Flitsbelichtingsbracketing

U kunt drie opnamen maken terwijl de flitssterkte automatisch steeds verandert. Deze functie wordt flitsbelichtingsbracketing (flash exposure bracketing; FEB) genoemd. Het instelbereik is ±3 stops, in stappen van 1/3 stop.

  1. Kies Instelling flitsbelichtingscompensatie/flitssterkte met behulp van de joystick.

  2. Duw de joystick omlaag om FEB te selecteren.

  3. Stel het FEB-niveau in.

    • Duw de joystick in horizontale richting of draai aan Selectiewiel en selecteer het FEB-niveau. Druk daarna de joystick recht in.
    • "0,3" betekent 1/3 stop en "0,7" betekent 2/3 stop.
    • Bij gebruik in combinatie met flitsbelichtingscompensatie worden FEB-opnamen gebaseerd op de ingestelde compensatiewaarde. Linkerkant of Rechterkant wordt weergegeven aan de uiteinden van de indicator als het flitsbelichtingsniveau meer is dan ±3 stops.
    • Nadat u een nieuwe waarde hebt ingesteld, verandert deze niet als u de joystick in verticale richting duwt.
    • Na het wijzigen van de waarde, wordt de gewijzigde waarde niet ingesteld als de toets Ongedaan maken wordt ingedrukt.

Opmerking

  • De FEB wordt automatisch geannuleerd nadat de drie opnamen zijn gemaakt.
  • Overweeg voordat u FEB-opnamen maakt om de transportmodus van de camera in te stellen op enkelbeeld en controleer of het opladen van de flitser is voltooid.
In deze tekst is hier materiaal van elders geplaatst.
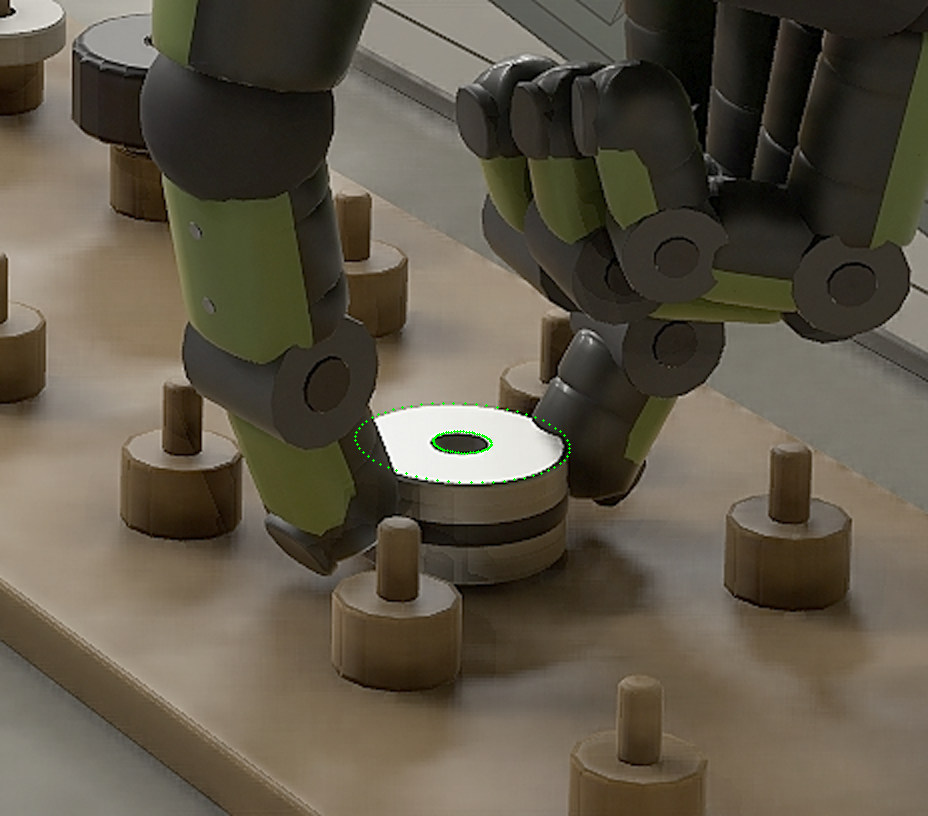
In de transportmodus voor continue opname wordt de opname automatisch beĆ«indigd na drie opeenvolgende opnamen.
  • U kunt FEB in combinatie met flitsbelichtingscompensatie of flitsbelichtingsvergrendeling gebruiken.
  • Als de belichtingscompensatie op de camera is ingesteld op stappen van 1/2 stop, wordt de flitsbelichtingscompensatie ingesteld binnen een bereik van ±3 stops in stappen van 1/2 stop.
  • U kunt het na drie opnamen automatisch annuleren van de FEB uitschakelen in C.Fn-03.
  • U kunt de FEB-opnamevolgorde wijzigen (C.Fn-04).